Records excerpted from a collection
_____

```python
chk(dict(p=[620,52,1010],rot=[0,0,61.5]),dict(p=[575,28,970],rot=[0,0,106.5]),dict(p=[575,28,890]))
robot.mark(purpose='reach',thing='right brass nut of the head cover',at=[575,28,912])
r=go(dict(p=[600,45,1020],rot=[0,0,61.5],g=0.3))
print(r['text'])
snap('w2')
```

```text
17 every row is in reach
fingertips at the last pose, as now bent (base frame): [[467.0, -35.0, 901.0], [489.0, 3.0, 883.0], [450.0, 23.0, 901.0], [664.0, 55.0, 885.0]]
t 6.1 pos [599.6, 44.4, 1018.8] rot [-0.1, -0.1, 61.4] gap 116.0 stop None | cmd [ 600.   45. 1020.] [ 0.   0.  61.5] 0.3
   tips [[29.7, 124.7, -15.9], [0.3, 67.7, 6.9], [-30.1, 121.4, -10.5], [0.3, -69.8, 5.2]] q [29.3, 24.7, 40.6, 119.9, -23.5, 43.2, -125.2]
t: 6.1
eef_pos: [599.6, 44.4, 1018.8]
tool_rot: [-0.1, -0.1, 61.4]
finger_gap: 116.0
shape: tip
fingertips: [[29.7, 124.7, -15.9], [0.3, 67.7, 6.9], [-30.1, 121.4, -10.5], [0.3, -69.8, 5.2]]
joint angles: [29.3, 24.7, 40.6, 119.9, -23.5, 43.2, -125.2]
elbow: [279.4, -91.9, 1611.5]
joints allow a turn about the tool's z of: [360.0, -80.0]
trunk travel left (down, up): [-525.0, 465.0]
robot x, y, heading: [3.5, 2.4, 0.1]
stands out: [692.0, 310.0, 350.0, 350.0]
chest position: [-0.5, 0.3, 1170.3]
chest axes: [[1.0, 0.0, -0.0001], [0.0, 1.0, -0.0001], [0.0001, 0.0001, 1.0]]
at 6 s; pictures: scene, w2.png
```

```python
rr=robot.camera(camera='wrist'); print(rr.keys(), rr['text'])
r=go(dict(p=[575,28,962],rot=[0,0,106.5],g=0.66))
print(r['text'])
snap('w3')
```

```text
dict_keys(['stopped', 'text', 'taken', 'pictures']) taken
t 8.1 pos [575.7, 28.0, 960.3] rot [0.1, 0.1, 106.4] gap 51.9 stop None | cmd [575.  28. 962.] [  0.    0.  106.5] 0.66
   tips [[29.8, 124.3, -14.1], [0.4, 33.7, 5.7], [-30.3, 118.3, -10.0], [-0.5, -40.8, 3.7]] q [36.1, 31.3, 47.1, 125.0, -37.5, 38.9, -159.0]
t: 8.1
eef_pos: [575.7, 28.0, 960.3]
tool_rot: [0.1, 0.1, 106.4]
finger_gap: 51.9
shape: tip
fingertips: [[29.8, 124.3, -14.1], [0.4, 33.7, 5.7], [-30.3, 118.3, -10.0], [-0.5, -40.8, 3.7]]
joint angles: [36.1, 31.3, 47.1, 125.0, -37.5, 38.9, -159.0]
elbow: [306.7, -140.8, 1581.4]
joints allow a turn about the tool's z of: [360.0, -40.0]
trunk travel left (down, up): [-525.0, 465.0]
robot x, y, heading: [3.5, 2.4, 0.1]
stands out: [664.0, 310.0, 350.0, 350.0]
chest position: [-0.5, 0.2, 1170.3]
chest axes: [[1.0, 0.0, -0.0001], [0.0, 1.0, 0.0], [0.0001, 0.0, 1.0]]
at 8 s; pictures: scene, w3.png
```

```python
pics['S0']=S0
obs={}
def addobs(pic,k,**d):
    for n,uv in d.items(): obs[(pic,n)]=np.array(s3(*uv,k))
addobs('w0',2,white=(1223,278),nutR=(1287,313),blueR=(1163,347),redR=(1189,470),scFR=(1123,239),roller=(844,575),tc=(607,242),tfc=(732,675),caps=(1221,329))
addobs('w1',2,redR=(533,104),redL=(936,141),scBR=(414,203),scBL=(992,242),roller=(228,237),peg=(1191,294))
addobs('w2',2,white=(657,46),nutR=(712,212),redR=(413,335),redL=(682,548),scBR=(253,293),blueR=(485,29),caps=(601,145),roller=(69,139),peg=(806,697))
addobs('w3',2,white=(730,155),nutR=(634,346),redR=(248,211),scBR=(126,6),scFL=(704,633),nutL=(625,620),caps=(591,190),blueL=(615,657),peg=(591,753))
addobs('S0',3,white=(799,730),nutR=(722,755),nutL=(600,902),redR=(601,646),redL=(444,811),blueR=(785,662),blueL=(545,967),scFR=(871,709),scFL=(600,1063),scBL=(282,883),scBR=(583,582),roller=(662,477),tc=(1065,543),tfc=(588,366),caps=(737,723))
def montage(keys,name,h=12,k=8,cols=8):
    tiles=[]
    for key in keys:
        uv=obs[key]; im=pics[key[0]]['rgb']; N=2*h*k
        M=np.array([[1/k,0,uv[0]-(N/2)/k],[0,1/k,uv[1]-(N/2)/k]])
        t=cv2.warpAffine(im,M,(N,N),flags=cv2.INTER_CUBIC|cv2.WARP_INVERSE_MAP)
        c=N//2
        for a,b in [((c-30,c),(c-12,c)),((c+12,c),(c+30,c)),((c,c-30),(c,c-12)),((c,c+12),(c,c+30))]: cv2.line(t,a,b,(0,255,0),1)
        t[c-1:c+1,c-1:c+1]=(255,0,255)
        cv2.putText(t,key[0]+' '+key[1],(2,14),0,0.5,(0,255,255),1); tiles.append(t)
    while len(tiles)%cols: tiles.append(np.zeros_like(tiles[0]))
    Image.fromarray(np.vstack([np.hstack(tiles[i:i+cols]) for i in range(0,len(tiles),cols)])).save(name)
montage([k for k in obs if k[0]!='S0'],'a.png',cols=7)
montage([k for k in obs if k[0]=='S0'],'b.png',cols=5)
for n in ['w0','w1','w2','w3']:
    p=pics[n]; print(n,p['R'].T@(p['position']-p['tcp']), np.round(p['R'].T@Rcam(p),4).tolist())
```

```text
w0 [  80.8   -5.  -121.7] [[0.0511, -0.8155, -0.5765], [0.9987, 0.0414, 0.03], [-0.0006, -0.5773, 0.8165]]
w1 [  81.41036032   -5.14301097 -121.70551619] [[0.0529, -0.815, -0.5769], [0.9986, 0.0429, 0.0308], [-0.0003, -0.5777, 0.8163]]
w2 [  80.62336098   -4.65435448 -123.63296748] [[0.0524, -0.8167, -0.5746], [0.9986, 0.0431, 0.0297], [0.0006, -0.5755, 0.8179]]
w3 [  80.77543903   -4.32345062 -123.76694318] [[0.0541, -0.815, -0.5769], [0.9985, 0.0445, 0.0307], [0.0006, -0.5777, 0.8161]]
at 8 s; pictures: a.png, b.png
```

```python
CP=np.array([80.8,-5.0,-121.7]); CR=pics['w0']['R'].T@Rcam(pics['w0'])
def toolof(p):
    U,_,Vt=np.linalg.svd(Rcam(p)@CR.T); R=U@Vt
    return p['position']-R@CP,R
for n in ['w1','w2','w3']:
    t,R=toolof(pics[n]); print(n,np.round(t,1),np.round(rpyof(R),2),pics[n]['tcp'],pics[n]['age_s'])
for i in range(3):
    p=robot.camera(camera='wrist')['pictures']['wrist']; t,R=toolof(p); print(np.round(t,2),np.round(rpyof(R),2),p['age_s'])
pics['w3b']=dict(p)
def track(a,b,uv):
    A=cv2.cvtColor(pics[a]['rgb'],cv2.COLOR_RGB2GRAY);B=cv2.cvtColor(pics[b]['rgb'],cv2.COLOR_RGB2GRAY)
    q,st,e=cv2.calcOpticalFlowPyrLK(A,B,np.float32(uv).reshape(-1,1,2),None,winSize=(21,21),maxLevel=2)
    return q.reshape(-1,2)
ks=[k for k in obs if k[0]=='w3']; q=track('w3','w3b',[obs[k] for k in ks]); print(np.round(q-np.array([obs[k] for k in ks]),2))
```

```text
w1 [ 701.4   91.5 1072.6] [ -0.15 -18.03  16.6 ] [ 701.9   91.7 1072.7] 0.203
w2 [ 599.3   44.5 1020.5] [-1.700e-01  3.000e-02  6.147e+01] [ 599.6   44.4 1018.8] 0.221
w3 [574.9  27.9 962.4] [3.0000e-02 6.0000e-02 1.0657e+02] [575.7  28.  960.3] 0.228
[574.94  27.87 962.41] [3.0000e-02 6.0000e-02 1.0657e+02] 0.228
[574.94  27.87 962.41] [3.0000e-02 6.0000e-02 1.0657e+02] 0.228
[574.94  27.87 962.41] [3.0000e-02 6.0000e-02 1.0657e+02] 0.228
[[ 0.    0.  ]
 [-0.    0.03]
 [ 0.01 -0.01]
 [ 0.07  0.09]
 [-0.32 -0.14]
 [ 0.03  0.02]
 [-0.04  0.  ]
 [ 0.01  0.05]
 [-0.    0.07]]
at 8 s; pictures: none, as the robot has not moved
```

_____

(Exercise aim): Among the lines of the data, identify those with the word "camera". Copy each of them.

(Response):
rr=robot.camera(camera='wrist'); print(rr.keys(), rr['text'])
    p=robot.camera(camera='wrist')['pictures']['wrist']; t,R=toolof(p); print(np.round(t,2),np.round(rpyof(R),2),p['age_s'])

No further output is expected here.